Pada level Pasca Konvensional, hidup baik mulai dipandang sebagai tanggung jawab pribadi atas dasar
prinsip-prinsip yang dianut dalam batin. Disini seseorang mulai menyadari bahwa hukum tidak dapat
diterima secara mentah-mentah hukum bukanlah sesuatu yang harus ditaati secara mutlak melainkan
sesuatu yang terlebih dahulu harus melalui proses penilaian-penilaian berdasarkan prinsip yang muncul
didalam hati nurani. Level ini juga dibagi menjadi dua tahap yaitu, kontrak sosial egalistis dan prinsip
etika universal. Pada tahap kelima, yaitu kontrak sosial egalistis segi hukum masih ditekankan namun,
seseorang belum menyadari bahwa sesuatu hukum tertentu bekum tentu bisa diterapkan dalam seluruh
segi kehidupan manusia. Disini orang mulai berpikir bahwa hukum itu dapat diubah dan disesuaikan
dengan konteks atau situasi yang ada sejauh dapat memberi suatu manfaat sosial atau demi
kepentingan dan kesejahteraan umum. Oleh karena itu, dapat diselenggarakan persetujuan demokratis
kontrak sosial dan konsensus bebas agar tercapai kesepakatan baru. Pada tahap keenam yaitu, orientasi
pada prinsip hati nurani yang berlaku universal, seseorang mulai menyadari bahwa didalam lubuk
hatinya sebenarnya terdapat prinsip-prinsip yang berlaku universal. Prinsip-prinsip yang berlaku
universal tersebut adalah prinsip-prinsip yang menjunjung tinggi nilai-nilai dan martabat kemanusiaan,
seperti prinsip keadilan, ketulusan dalam membantu orang lain, persamaan hak manusia dan hormat
nilai suatu kehidupan. Prinsip-prinsip iti bersifat universal karena dapat diberlakukan di setiap situasi,
tempat, saman dan segala aspek manusia. Seseorang yang berbeda oad tahap ini, mengatur tingkah laku
dan penilaian moralnya berdasarkan hati nurani pribadi yang berlaku secara universal tersebut. Ia akan
mengalami penyesalan yang mendalam ketika melanggar prinsip-prinsip hati nurani tersebut. Hati
nurani itu sendiri adalah suatu proses kognitif yang menghasilkan perasaan dan pengaitan secara
rasional berdasarkan pandangan moral atau sistem nilai seseorang.

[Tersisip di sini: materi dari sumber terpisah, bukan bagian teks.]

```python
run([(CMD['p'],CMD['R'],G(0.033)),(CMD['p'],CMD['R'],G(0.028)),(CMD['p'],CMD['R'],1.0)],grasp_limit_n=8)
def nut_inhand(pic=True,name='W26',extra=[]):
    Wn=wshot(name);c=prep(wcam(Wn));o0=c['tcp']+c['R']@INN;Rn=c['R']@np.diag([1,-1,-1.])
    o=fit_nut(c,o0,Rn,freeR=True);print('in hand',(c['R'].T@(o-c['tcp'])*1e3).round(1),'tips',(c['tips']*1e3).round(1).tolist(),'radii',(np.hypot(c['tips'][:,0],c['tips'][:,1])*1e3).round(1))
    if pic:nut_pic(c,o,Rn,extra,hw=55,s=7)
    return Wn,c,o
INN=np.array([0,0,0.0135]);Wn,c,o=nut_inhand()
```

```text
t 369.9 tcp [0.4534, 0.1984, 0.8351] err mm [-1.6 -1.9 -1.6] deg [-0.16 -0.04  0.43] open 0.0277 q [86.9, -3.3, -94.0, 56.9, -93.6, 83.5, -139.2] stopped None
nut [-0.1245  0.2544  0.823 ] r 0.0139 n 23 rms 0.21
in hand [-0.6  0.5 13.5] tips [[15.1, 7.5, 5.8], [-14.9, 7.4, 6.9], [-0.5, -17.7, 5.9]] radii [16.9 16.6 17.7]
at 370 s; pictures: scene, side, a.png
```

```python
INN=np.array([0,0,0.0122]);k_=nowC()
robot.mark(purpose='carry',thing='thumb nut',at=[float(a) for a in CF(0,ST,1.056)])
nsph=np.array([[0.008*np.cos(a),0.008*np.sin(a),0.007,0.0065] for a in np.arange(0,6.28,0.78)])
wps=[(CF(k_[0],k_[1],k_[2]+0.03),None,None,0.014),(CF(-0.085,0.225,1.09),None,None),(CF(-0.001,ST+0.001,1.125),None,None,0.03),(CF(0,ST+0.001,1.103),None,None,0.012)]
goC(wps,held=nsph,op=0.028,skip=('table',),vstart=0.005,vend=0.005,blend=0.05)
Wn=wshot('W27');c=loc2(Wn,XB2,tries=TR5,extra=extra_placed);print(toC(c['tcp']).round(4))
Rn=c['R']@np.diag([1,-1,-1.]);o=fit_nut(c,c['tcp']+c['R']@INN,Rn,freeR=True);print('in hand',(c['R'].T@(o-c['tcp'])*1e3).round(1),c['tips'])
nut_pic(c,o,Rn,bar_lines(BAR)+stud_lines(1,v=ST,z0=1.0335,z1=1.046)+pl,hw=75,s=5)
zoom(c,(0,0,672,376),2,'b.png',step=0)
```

Dapat disimpulkan bahwa bagi Kohlberg, hujum tertinggi adalah prinsip hati nurani yang berlaku
universal, sayangnya prinsip-prinsip itu tidak selalu dimiliki. Oleh karena itu dibutuhkan kepekaan hati
nurani yang sangat besar ketika menghadapi sosialitas atau persoalan-persoalan. Prinsip-prinsip ini
seringkali bertentangan dalam aturan-aturan yang ada dalam masyarakat tertentu, bukan pertama-
tama karena egoisme pribadi atau mencari keuntungan pribadi melainkan karena menjunjung tinggi
nilai-nilai kemanusiaan serta hormat terhadap martabat sesamanya.